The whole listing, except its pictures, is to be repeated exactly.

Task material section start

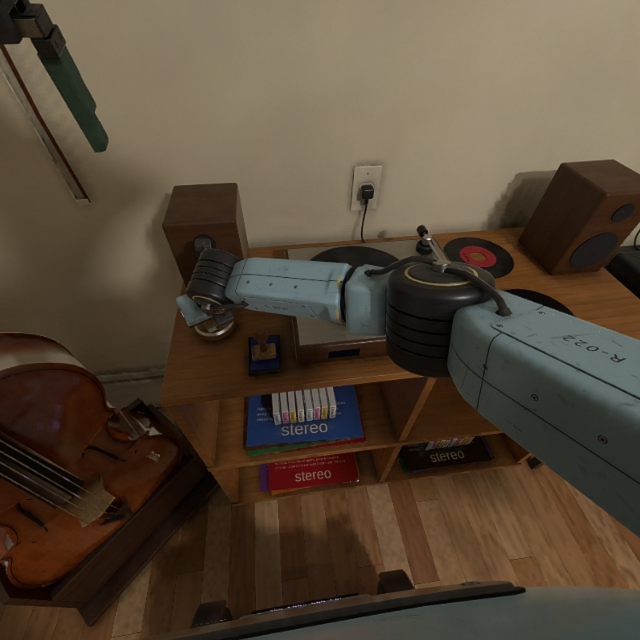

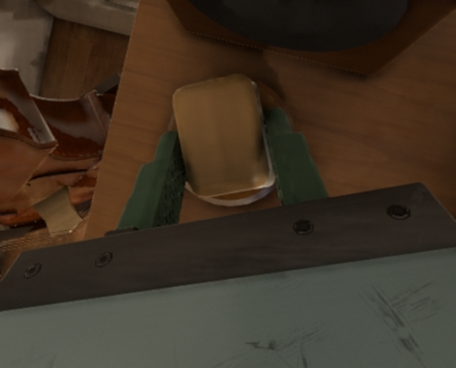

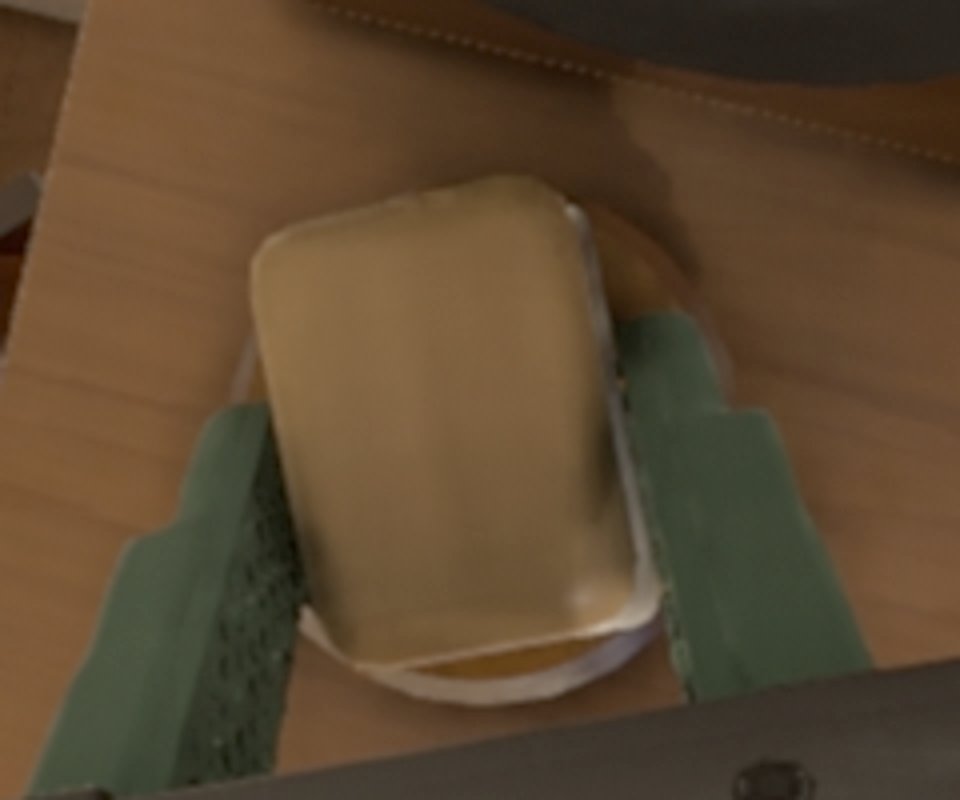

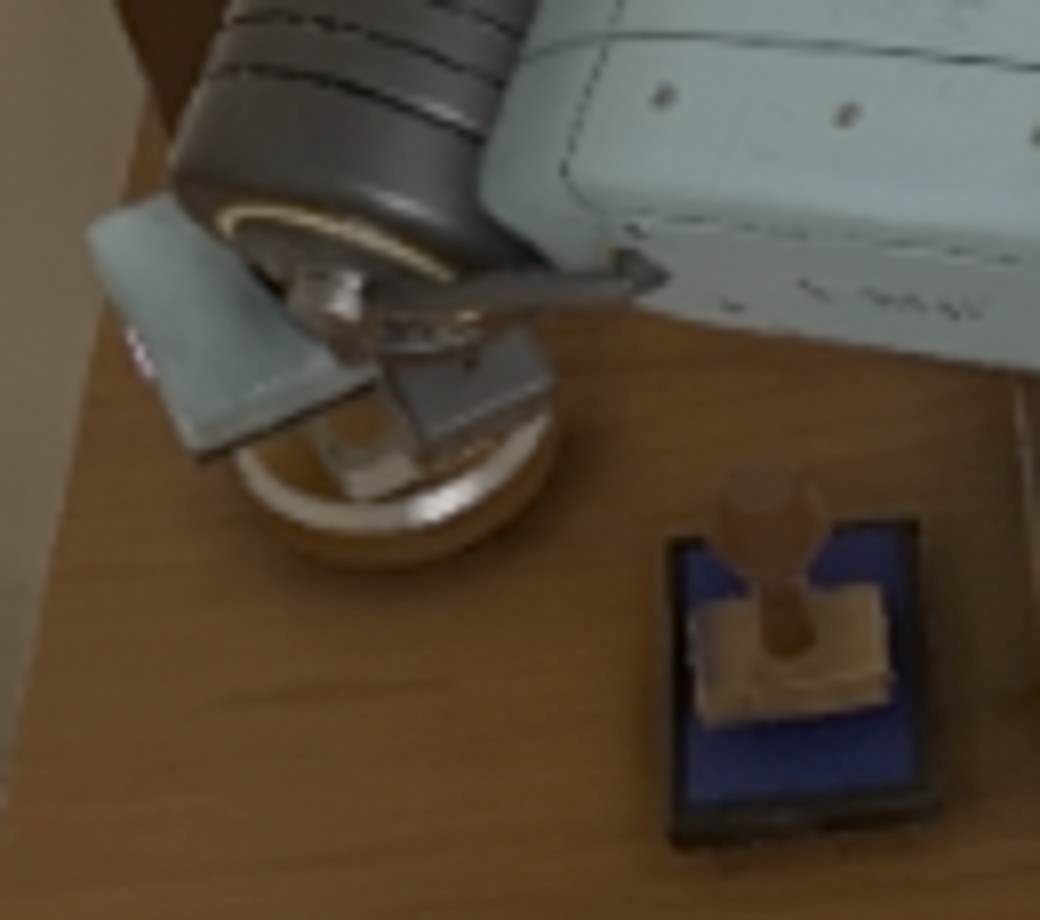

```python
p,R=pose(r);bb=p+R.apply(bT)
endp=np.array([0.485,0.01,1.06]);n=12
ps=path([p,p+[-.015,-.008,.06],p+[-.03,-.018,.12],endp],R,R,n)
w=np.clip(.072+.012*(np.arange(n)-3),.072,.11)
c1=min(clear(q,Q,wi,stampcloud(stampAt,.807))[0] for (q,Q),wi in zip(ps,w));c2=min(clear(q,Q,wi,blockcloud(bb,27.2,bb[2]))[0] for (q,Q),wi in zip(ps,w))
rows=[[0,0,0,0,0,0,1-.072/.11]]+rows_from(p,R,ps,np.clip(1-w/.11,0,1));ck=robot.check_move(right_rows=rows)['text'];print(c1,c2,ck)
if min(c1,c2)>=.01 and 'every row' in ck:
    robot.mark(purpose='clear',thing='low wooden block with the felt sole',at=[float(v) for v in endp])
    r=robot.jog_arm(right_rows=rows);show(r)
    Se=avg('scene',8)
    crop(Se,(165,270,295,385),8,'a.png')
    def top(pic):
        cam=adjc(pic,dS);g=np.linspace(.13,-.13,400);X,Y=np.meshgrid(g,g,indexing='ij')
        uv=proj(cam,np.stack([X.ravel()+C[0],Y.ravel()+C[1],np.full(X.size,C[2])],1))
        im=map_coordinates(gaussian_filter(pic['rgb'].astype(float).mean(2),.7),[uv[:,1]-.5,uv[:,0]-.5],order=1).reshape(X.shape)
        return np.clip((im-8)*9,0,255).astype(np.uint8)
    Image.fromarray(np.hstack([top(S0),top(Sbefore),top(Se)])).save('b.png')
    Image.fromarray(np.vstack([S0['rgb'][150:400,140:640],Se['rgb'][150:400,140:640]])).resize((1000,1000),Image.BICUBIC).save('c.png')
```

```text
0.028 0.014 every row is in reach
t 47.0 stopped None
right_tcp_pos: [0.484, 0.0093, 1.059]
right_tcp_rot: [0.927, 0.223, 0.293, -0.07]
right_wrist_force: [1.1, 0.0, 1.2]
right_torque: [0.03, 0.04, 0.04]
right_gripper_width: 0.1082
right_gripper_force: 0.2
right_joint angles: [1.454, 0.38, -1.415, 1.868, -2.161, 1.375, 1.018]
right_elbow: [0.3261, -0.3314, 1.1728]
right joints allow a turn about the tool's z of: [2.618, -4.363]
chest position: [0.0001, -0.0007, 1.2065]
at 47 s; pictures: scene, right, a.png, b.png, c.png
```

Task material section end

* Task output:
```python
p,R=pose(r);bb=p+R.apply(bT)
endp=np.array([0.485,0.01,1.06]);n=12
ps=path([p,p+[-.015,-.008,.06],p+[-.03,-.018,.12],endp],R,R,n)
w=np.clip(.072+.012*(np.arange(n)-3),.072,.11)
c1=min(clear(q,Q,wi,stampcloud(stampAt,.807))[0] for (q,Q),wi in zip(ps,w));c2=min(clear(q,Q,wi,blockcloud(bb,27.2,bb[2]))[0] for (q,Q),wi in zip(ps,w))
rows=[[0,0,0,0,0,0,1-.072/.11]]+rows_from(p,R,ps,np.clip(1-w/.11,0,1));ck=robot.check_move(right_rows=rows)['text'];print(c1,c2,ck)
if min(c1,c2)>=.01 and 'every row' in ck:
    robot.mark(purpose='clear',thing='low wooden block with the felt sole',at=[float(v) for v in endp])
    r=robot.jog_arm(right_rows=rows);show(r)
    Se=avg('scene',8)
    crop(Se,(165,270,295,385),8,'a.png')
    def top(pic):
        cam=adjc(pic,dS);g=np.linspace(.13,-.13,400);X,Y=np.meshgrid(g,g,indexing='ij')
        uv=proj(cam,np.stack([X.ravel()+C[0],Y.ravel()+C[1],np.full(X.size,C[2])],1))
        im=map_coordinates(gaussian_filter(pic['rgb'].astype(float).mean(2),.7),[uv[:,1]-.5,uv[:,0]-.5],order=1).reshape(X.shape)
        return np.clip((im-8)*9,0,255).astype(np.uint8)
    Image.fromarray(np.hstack([top(S0),top(Sbefore),top(Se)])).save('b.png')
    Image.fromarray(np.vstack([S0['rgb'][150:400,140:640],Se['rgb'][150:400,140:640]])).resize((1000,1000),Image.BICUBIC).save('c.png')
```

```text
0.028 0.014 every row is in reach
t 47.0 stopped None
right_tcp_pos: [0.484, 0.0093, 1.059]
right_tcp_rot: [0.927, 0.223, 0.293, -0.07]
right_wrist_force: [1.1, 0.0, 1.2]
right_torque: [0.03, 0.04, 0.04]
right_gripper_width: 0.1082
right_gripper_force: 0.2
right_joint angles: [1.454, 0.38, -1.415, 1.868, -2.161, 1.375, 1.018]
right_elbow: [0.3261, -0.3314, 1.1728]
right joints allow a turn about the tool's z of: [2.618, -4.363]
chest position: [0.0001, -0.0007, 1.2065]
at 47 s; pictures: scene, right, a.png, b.png, c.png
```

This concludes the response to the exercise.